Когда пилот объявил, что мы летим над Парижем, мое сердце собиралось остановиться, наверное, раз тысячу. Теперь же, когда какой-то мужчина везет меня по аэропорту Хитроу, я почти жалею о том, что оно не остановилось. Где-то в этом огромном здании ждет меня Джоанна, и до встречи с ней осталось всего несколько минут. Я пытаюсь дышать ровнее, но не получается. Неужели яркий разноцветный мир, с которым мы прожили последние шесть месяцев, станет серым, когда мы, наконец, встретимся?
– Почти прибыли, сэр, – слышу я голос.
У меня такое ощущение, что все это – генеральная репетиция. Отдаст ли режиссер команду «стоп», чтобы я смог еще один, последний раз повторить свою роль. А и в самом деле, в чем состоит моя роль? Что я скажу? Все мысли разом вылетели из головы.
Этот перелет был похож на полосу препятствий, которую мне приходилось преодолевать шаг за шагом: добраться домой из офиса и забрать сумку; приехать в аэропорт и зарегистрироваться; погрузиться в самолет, лететь 11 часов и ничего не есть и не пить, чтобы гарантированно ничем не облиться и приехать на встречу с Джоанной в опрятном виде.
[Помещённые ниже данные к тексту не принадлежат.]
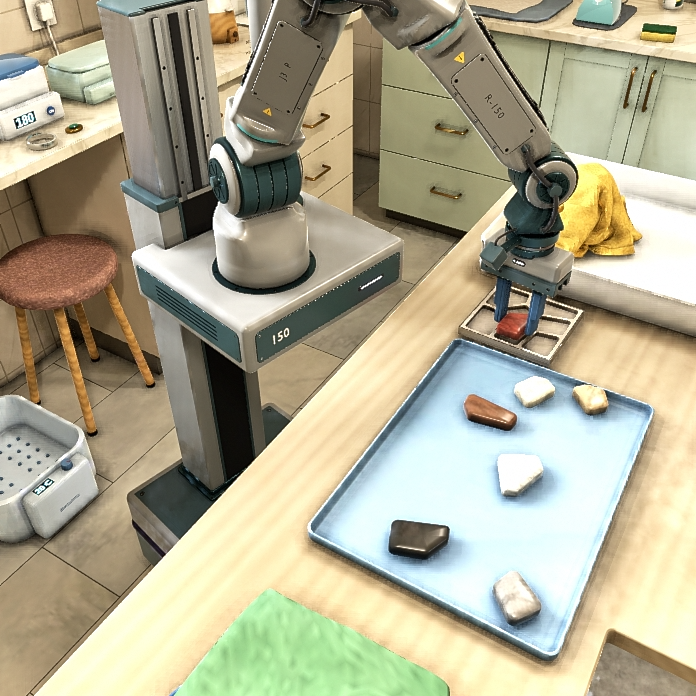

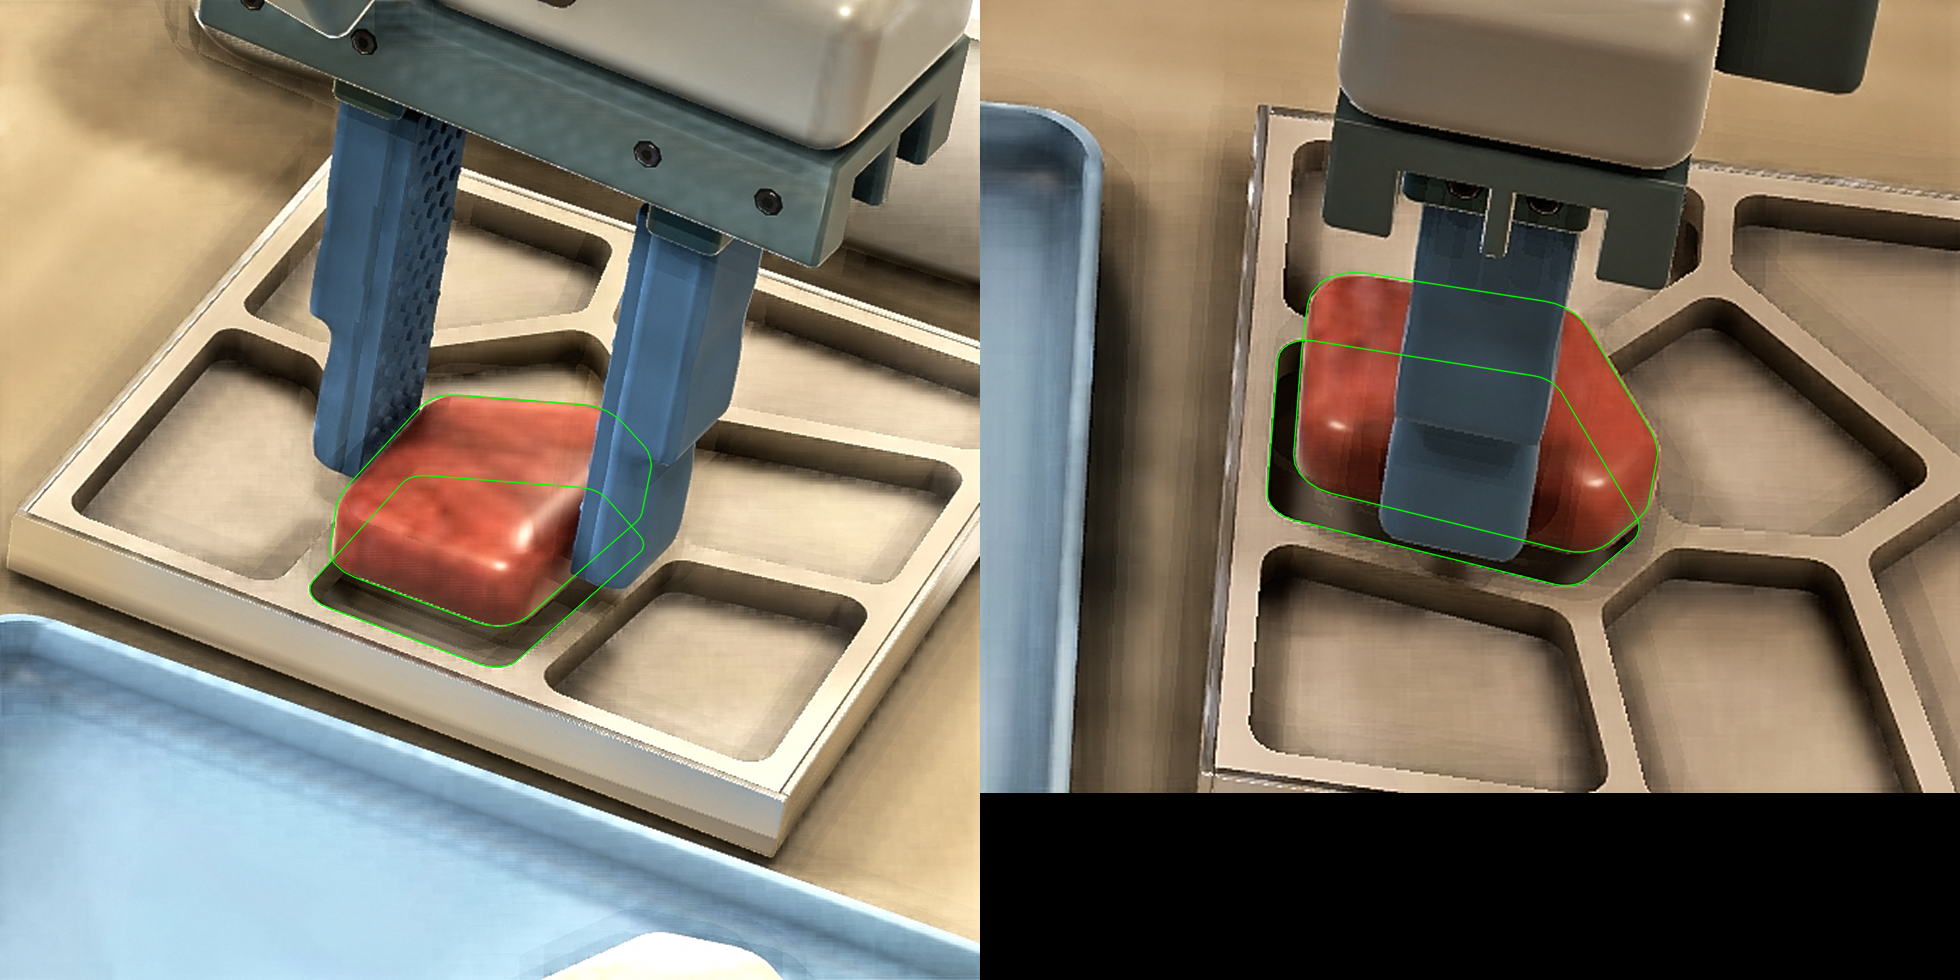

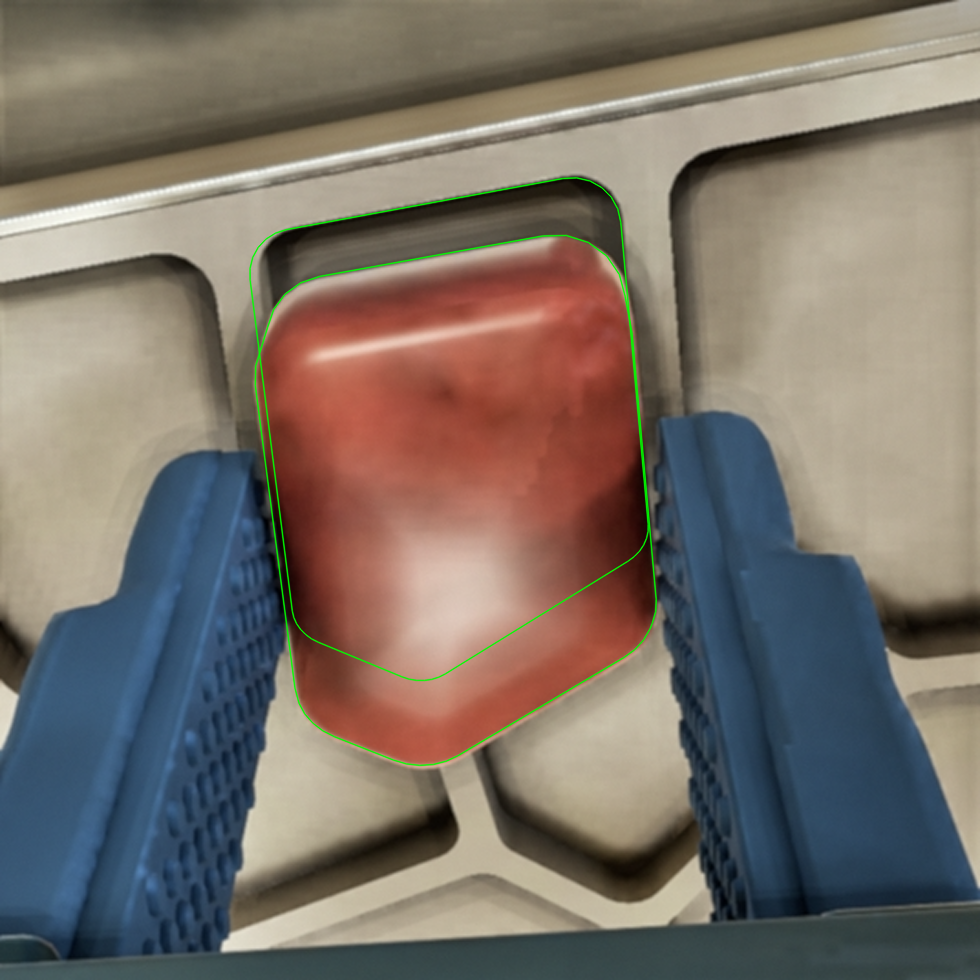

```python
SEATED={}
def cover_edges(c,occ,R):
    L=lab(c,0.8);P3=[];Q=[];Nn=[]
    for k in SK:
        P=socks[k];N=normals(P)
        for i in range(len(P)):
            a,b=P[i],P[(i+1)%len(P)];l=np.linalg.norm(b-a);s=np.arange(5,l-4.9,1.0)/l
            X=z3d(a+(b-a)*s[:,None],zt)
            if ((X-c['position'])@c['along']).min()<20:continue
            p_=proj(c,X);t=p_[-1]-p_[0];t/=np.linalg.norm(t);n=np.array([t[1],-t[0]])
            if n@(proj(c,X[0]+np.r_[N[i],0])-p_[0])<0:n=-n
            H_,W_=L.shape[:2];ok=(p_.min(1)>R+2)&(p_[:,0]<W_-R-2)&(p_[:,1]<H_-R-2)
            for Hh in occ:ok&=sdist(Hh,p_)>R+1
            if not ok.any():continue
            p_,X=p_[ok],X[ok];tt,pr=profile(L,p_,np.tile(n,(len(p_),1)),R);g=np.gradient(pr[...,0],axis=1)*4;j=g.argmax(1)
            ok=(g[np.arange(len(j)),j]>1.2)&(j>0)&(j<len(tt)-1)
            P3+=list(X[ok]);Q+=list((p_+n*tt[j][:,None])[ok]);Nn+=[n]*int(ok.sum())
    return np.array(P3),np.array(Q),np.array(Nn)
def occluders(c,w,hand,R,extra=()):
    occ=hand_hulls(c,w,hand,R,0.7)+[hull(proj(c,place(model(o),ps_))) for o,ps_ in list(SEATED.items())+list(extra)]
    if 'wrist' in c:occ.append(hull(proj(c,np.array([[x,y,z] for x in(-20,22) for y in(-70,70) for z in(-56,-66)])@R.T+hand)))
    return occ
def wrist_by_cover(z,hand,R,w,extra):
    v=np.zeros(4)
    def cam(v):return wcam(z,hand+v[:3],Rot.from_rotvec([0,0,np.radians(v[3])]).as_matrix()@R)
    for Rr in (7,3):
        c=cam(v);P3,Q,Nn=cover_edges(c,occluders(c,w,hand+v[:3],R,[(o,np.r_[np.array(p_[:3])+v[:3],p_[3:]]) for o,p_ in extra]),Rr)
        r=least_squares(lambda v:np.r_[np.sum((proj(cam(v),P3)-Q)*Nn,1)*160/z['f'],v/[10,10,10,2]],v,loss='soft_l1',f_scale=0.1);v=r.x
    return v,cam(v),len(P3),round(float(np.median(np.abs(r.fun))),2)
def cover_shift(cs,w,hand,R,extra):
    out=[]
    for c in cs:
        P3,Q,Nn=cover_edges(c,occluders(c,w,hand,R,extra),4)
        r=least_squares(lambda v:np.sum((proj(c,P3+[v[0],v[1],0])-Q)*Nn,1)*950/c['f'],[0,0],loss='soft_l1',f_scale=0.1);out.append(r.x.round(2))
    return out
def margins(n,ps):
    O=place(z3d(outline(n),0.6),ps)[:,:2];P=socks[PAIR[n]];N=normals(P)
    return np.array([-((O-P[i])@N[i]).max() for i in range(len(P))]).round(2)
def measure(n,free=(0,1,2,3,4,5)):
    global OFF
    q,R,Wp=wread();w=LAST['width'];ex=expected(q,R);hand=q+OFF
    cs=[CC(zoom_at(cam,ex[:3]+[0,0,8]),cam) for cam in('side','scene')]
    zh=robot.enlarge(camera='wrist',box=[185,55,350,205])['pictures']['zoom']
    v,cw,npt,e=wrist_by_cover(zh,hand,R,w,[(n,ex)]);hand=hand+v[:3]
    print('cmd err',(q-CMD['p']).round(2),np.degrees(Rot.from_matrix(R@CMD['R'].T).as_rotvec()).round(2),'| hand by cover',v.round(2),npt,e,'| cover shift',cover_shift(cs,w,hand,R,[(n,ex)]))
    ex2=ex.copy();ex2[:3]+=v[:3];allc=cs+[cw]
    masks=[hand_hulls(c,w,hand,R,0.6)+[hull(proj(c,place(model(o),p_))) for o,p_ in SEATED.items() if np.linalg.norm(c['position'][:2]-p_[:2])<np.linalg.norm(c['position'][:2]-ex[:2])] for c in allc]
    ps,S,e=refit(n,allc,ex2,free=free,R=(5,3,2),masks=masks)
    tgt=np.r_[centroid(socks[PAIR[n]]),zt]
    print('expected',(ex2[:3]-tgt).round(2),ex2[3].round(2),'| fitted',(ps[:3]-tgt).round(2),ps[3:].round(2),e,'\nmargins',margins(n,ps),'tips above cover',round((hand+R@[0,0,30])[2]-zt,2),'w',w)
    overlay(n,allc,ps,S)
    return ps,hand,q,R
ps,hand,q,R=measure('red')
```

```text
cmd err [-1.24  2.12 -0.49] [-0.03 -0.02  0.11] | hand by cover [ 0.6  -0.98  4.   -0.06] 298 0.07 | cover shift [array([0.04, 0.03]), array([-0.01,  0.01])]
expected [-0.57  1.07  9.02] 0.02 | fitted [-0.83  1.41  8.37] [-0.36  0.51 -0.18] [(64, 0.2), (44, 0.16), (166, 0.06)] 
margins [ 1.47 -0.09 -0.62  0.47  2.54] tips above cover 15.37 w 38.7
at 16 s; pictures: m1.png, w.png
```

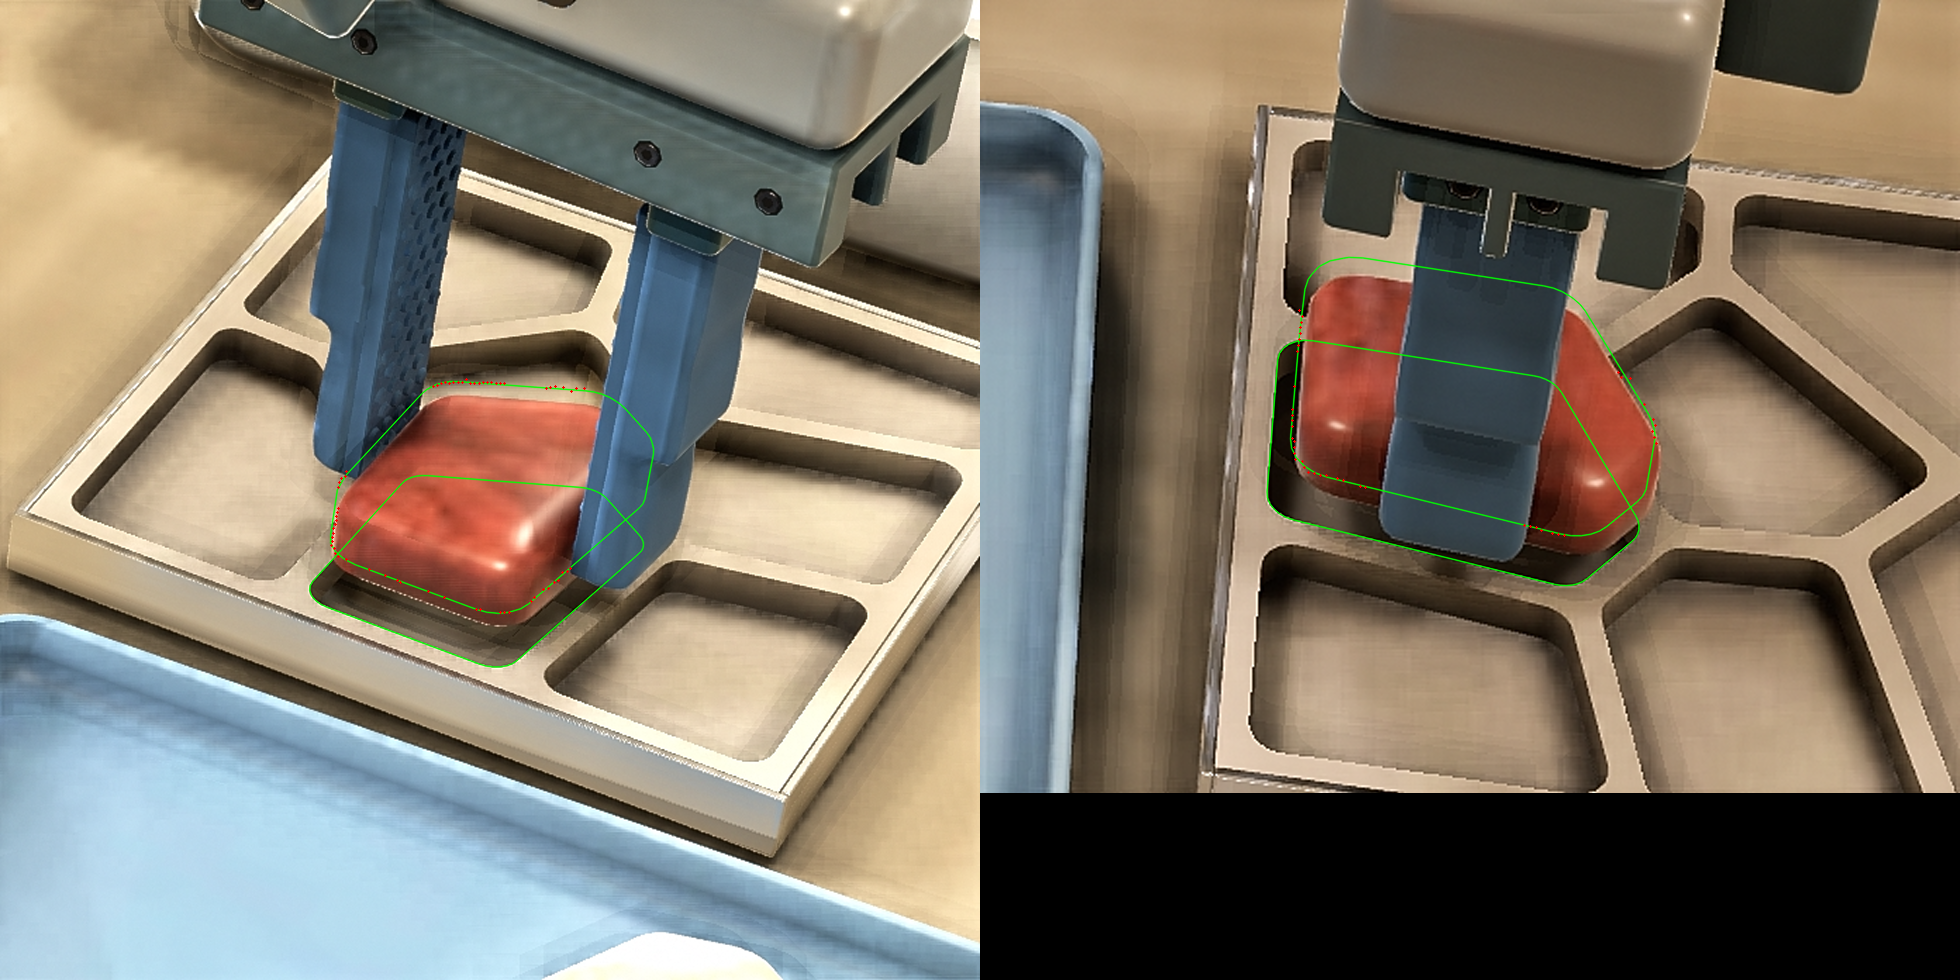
И как раз когда я думал, что уже преодолел все препятствия, сразу после приземления на борт самолета поднялся суровый с виду чиновник.
– Куда вы направляетесь? – спросил он.
Мы с Джоанной не раз разговаривали о том, какого рода вопросы мне могут задать в аэропорту, и я приготовил для рейса специальную коммуникационную доску. Но ответа на этот вопрос на ней не было, и человек все больше и больше раздражался, ожидая моего ответа.
– На какой рейс вы совершаете пересадку? – продолжал спрашивать он.
Я лишь молча смотрел на него.
– Каков ваш конечный пункт назначения?
Он вздохнул, разочарованный моим молчанием, а потом задал мне вопрос, на который наконец я смог ответить.
– Лондон – это ваша последняя остановка?
Я кивнул, и он жестом подозвал к себе мужчину постарше.
– Он всецело в вашем распоряжении, – сказал чиновник; меня вывезли из самолета и доставили на собеседование с невозмутимым таможенником, который поставил штамп в моем паспорте, а после этого отвезли к багажной карусели.
Потом были целые мили коридоров, и наконец мы добрались до белых дверей, которые автоматически разъехались в стороны передо мной. Меня провозят через них, я вижу длинный металлический барьер, по одну сторону которого стоят люди. Некоторые поднимают таблички и машут ими передо мной; другие собрались в небольшие семейные группки, на их лицах написано ожидание. Десятки глаз окидывают меня взглядом, потом встречающие понимают, что я – не тот, кого они надеялись увидеть. Таблички опускаются, лица отворачиваются, люди готовятся ждать дальше. Я оглядываюсь, всматриваюсь в лица, опасаясь обознаться. А вдруг Джоанны нет здесь, вдруг она меня не встретит! Что я тогда буду делать?
– Мартин?
Я поворачиваю голову. Она здесь. Я едва могу дышать. Она прекраснее, чем я мог себе представить. Она улыбается и перегибается через барьер.
– Миленький мой, – говорит она на африкаанс. – Любовь моя!
Мгновение неловкости, а потом наши руки соединяются. И, коснувшись ее впервые, я чувствую, что она пахнет сладостями и цветами. Я знаю, что больше никогда ее не отпущу.